Whether the claimant is illiterate is also an important factor. See Luckey, 890 F.2d at 668-69; Salmons, 2012 WL 1884485, at *7; Holtsclaw, 2011 WL 6935499, at *4; Rivers, 2011 WL 2581447, at *3-4. Similarly, whether the claimant has ever lived independently is a relevant inquiry. Compare Salmons, 2012 WL 1884485, at *4 with Holtsclaw, 2011 WL 6935499, at *5. Another guiding factor is whether the claimant has ever provided care for others, or, conversely, whether he himself is dependent on others for care. Compare Salmons, 2012 WL 1884485, at *7 (noting claimant was heavily dependent on his mother and was not responsible for the care or supervision of anyone else) and Holtsclaw, 2011 WL 6935499, at *4-5 (noting claimant had never lived independently and required a parent's help) with Hancock, 667 F.3d at 475-76 (affirming denial of benefits where the claimant managed the household and cared for her three young grandchildren) and Caldwell v. Astrue, No. 1:09cv233, 2011 WL 4945959, at *3 (W.D.N.C. Oct.18, 2011) (noting claimant assisted in the care of an elderly parent).

School records and past academic performance are also important indicators of deficits in adaptive functioning prior to age 22. See Salmons, 2012 WL 1884485, at *7 ("[F]unctional academic skills is the primary measure of deficits of adaptive functioning before age 22."); Rivers, 2011 WL 2581447, at *3 (noting that claimant was classified as special needs at school, had repeated evaluations in elementary school with IQ scores all in the 50s, and dropped out of school in the ninth grade); see also Conyers, 2012 WL 3282329, at *8-9 (discussing the claimant's school history). Additionally, work history, while it cannot preclude benefits where the Listing 12.05C criteria are otherwise met, Luckey, 890 F.2d at 669, can be relevant in determining whether a claimant manifested deficits in adaptive functioning prior to age 22. Hancock, 667 F.3d at 475-76 (concluding ALJ's finding that the claimant did not manifest requisite deficit in adaptive functioning to be supported by substantial evidence where the ALJ considered, among many other factors, that the claimant had worked several jobs); Harts v. Astrue, No. 10-CV-1893, 2012 WL 529982, at *6 n. 3 (D.S.C. Jan. 30, 2012) (distinguishing Luckey because the ALJ used the claimant's work history as only one factor to support his finding of no significant deficits in adaptive functioning and because the claimant in Harts did not otherwise meet the Listing 12.05C criterion of a valid IQ score within the range of 60-70), adopted and incorporated in 2012 WL 529980 (D.S.C. Feb. 17, 2012). Finally, the tasks a claimant is able to undertake, although not determinative, have been considered in this analysis. See generally Radford v.
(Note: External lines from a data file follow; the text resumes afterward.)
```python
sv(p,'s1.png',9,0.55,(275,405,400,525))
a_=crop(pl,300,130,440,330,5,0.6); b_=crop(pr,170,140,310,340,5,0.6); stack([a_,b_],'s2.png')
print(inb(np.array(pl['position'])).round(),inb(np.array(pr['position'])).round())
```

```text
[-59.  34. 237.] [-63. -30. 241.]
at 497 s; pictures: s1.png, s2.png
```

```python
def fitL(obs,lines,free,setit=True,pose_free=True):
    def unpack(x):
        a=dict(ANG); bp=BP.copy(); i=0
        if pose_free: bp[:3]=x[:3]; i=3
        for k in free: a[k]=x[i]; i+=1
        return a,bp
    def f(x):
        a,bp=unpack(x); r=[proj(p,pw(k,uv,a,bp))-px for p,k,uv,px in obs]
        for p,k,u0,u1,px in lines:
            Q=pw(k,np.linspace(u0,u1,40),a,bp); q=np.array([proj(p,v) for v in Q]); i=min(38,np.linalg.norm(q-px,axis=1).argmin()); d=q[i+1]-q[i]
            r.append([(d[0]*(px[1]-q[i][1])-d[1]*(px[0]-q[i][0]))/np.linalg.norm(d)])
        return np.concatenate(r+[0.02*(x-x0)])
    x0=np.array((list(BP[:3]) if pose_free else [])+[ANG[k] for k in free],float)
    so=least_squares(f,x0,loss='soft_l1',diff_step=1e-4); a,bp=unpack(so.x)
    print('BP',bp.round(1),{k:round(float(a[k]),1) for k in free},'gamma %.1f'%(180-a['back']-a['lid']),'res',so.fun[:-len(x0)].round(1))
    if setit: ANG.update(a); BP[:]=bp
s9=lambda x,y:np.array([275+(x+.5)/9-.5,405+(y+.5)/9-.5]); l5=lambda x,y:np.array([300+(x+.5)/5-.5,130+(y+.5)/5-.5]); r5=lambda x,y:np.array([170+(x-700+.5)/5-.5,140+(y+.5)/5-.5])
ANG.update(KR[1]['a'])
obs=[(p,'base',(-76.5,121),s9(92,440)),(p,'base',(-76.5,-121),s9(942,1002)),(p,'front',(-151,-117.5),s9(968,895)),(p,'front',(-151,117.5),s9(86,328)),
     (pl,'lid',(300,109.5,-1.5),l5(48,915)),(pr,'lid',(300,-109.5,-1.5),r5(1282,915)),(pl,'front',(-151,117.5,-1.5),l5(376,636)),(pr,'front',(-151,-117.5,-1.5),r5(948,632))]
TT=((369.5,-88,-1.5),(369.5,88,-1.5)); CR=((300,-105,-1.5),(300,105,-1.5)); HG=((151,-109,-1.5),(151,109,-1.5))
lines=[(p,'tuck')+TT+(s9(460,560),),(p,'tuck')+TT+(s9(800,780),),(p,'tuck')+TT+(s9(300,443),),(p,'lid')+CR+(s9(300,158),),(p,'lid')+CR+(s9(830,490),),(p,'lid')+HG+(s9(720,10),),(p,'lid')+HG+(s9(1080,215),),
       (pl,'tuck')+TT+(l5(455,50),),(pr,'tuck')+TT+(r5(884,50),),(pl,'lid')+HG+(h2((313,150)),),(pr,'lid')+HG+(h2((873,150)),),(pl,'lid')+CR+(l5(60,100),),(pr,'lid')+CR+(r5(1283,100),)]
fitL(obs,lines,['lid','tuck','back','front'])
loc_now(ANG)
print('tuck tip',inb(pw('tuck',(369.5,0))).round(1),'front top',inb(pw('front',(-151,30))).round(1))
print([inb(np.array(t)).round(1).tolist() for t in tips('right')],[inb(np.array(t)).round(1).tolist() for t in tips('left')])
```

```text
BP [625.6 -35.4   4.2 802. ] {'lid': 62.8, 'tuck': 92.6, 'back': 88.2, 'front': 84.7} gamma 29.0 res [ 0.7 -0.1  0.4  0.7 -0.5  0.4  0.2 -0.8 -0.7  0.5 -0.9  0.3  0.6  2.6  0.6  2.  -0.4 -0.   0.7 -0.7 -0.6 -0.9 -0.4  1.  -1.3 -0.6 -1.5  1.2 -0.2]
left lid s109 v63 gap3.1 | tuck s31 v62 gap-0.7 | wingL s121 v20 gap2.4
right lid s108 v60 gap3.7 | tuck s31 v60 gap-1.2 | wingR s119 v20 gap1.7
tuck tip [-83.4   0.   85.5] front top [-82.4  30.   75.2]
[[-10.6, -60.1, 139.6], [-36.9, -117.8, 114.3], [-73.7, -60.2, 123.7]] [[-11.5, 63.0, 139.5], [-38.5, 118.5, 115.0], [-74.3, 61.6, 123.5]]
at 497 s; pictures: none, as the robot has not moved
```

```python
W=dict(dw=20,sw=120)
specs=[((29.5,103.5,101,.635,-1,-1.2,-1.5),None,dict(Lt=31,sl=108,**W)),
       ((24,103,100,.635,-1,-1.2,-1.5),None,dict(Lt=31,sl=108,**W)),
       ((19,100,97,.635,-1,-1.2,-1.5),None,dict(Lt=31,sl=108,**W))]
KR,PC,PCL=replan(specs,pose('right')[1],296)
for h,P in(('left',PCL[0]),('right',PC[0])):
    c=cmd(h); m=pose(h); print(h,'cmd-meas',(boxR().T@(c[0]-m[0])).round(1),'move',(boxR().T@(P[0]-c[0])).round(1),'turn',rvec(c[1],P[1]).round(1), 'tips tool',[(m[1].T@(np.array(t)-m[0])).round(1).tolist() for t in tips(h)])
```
Astrue, No. 5:08-CV-421-FL, 2009 WL 1675958, at *6 (E.D.N.C. June 10, 2009) (finding that the claimant's ability to perform certain tasks was not inconsistent with mild mental retardation); Hancock, 667 F.3d at 476 & n. 3 (affirming ALJ's consideration of the claimant's ability to perform tasks such as shopping, paying bills, and making change); Salmons, 2012 WL 1884485, at *7 (discussing claimant's inability to do household chores, cook, and drive).

Evidence of Record

Plaintiff's educational records from the Charleston County School District, dating from January 1972 to July 1988, show that Plaintiff had considerable difficulties in school. [See R. 127-153.] Plaintiff was referred for psychological evaluation on March 7, 1978, and received a Verbal IQ score of 64, a Performance IQ score of 78 and a Full Scale IQ score of 69 on the Wechsler Intelligence Scale for Children Revised. [R. 135, 139.] Notes dated June 1978, when Plaintiff was approximately twelve years old, indicate Plaintiff was referred to the resource program; he was not a behavior problem, "tries hard, but gets poor results." [R. 129.]

Plaintiff was born February 2, 1966. [R. 105.]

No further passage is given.